SEC-MALS analysis of NHLRC2 domains interactions and low resolution structure of NHLRC2 determined by SAXS.
(A) SEC-MALS traces (with superimposed calculated molar mass traces) of the Trx-like domain (pink, 25.1 kDa; calculated MW 25.8 kDa), the β-propeller domain (red, 35.7 kDa; calculated MW 39 kDa), the full-length NHLRC2 (blue, 69.4 kDa; calculated MW 80.5), NHLRC2 treated with proteinase GluC (green, 59 kDa and 15 kDa; calculated MW 64.1 kDa and 15.3 kDa, respectively) and co-incubated Trx-like and β-propeller domains (black, 35.2–24.8 kDa). (B) The ab initio model of the full-length NHLRC2 was reconstructed using DAMMIF and shown is the averaged filtered shape from DAMFILT. The model is superimposed with NHLRC2 (9–572) crystal structure.
Fig 3.
Surface properties of NHLRC2 (9–572).
The view is equivalent to that in Fig 1B. (A) Hydrophobic residues are colored in purple. (B) Electrostatic surface potential was calculated using APBS. Negative potential is indicated in red and positive in blue.
Fig 4.
Sequence alignment of NHLRC2 homologs from animalia.

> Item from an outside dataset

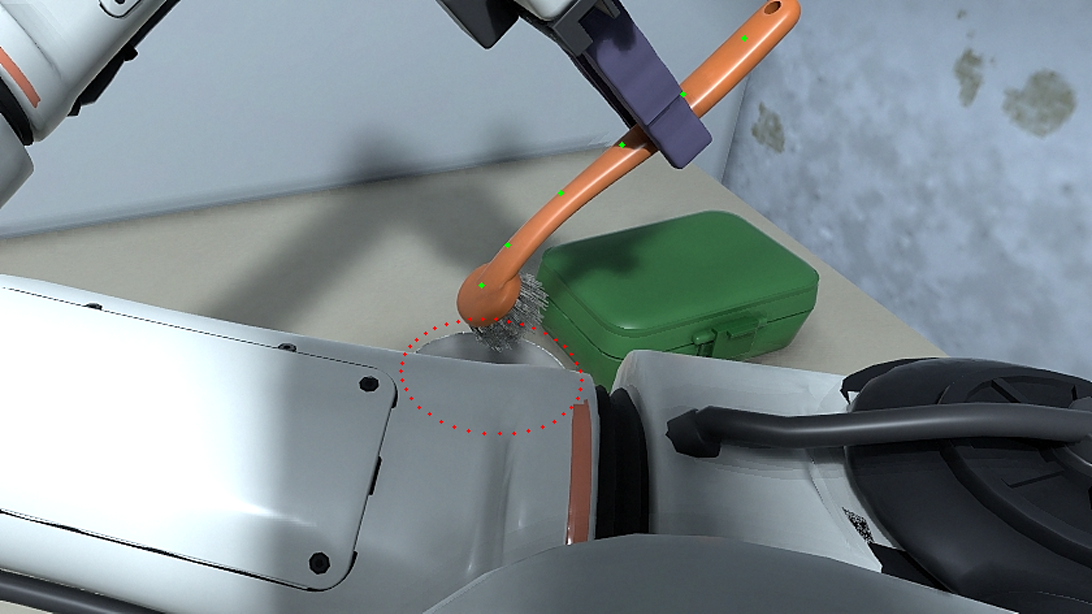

(A) The fully conserved residues are highlighted in red. CCINC motif is indicated by arrowheads and Asp-148 by an asterisk. Secondary structure in the alignment is assigned based on the crystal structure. Mammal sequence is equivalent to human NHLRC2 (UniProt ID: Q8NBF2), bird is Zebra finch (UniProt ID: H0ZKU8), reptile is American chameleon (UniProt ID: H9GFX6), fish is Southern platyfish (UniProt ID: M4A111), mollusk is Pacific oyster (UniProt ID: K1Q646), insect is Red fire ant (UniProt ID: E9IZN5), cnidaria is Sea anemone (UniProt ID: A7RH97), sponge (UniProt ID: A0A1X7VMK9). (B) The majority of conserved residues locate to the cleft between the Trx-like and β-propeller domains. The fully conserved residues are mapped on NHLRC2 (9–572) crystal structure and shown in stick representation in red color.
Fig 5.
NHLRC2 is present across all kingdoms of life.

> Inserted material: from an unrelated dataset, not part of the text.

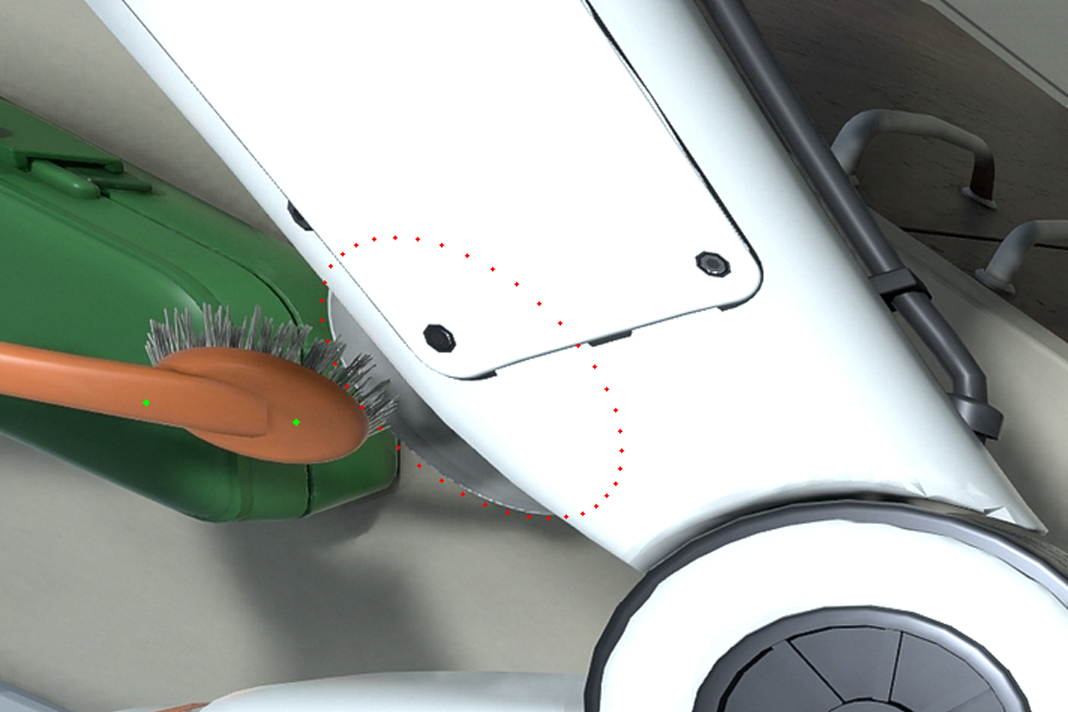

(A) Trx-like and β-propeller domain sequences from 16 representatives are aligned (the full sequence alignment is in the supplementary material) and conserved residues are indicated in human NHLRC2 (1–590) sequence in red color. The consensus sequence derived from 16 eukaryotic and prokaryotic representatives is provided. CC(I/V)NC motif is indicated by arrowheads and Asp-148 by an asterisk. (B) Domain architecture of NHLRC2 in mammals, plants and bacteria. Plant orthologs contain a transmembrane helix (shown in red) in between HAD and Trx-like domain. Note a small number of bacterial sequences show the mammalian domain architecture. (C) Conserved residues (shown in red) identified in eukaryotic and bacterial orthologs are mapped in human NHLRC2 (9–572) structure.
Fig 6.
D148Y mutation of NHLRC2 causing FINCA disease.

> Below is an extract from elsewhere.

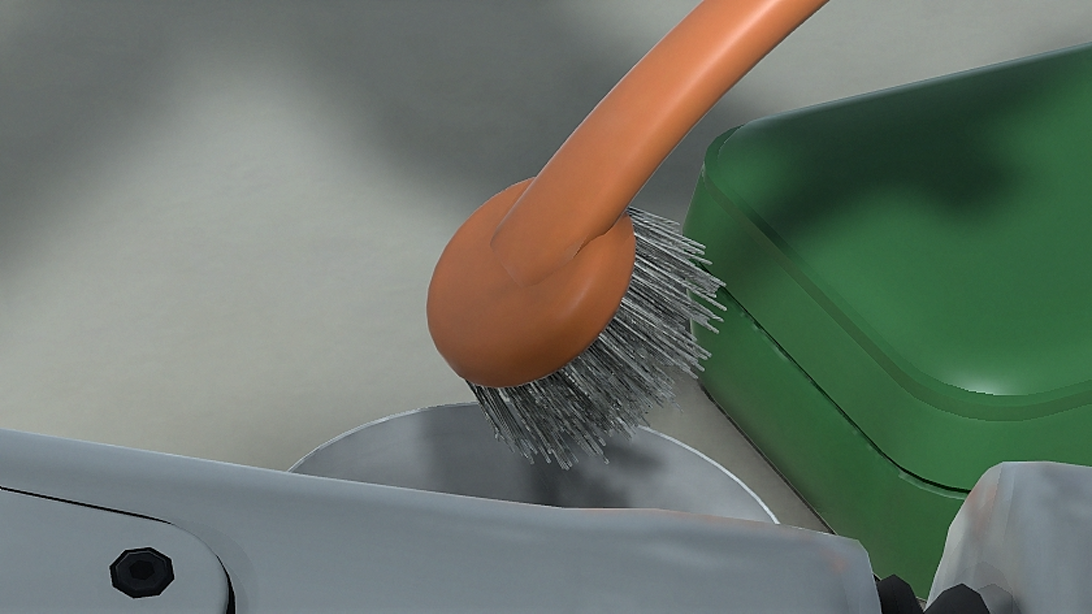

(A) D148 (in red) location in the Trx-like domain of NHLRC2. The CCINC motif is also shown. (B) Close up view of D148 environment in the structure of NHLRC2. The model is colored similarly to that in Fig 1. D148 is shown in ball and stick representation and the neighboring residues are shown in stick representation. Potential hydrogen bonds are shown with black lines. (C) The folding state of the full-length human NHLRC2 and D148Y mutant was assessed by circular dichroism measurements (CD). Visual inspection of the CD spectra indicates that the wild-type NHLRC2 (solid black) and D148Y (grey circles) mutant are folded and contain a mixture of α-helices and β-strands. Both spectra are of similar shape indicating a similar amount of regular secondary structure. (D) The thermal stability of the proteins was analyzed by Thermofluor. Wild-type full-length NHLRC2 (solid black) demonstrated a sharp unfolding transition with average Tm of 61.5°C and the analysis of derivative showed a cooperative unfolding event. The D148Y mutation (grey circles) resulted in a lower Tm of 59.3°C, however, the analysis of derivative still demonstrated a cooperative unfolding, suggesting that the mutation caused small local changes in the protein structure and stability.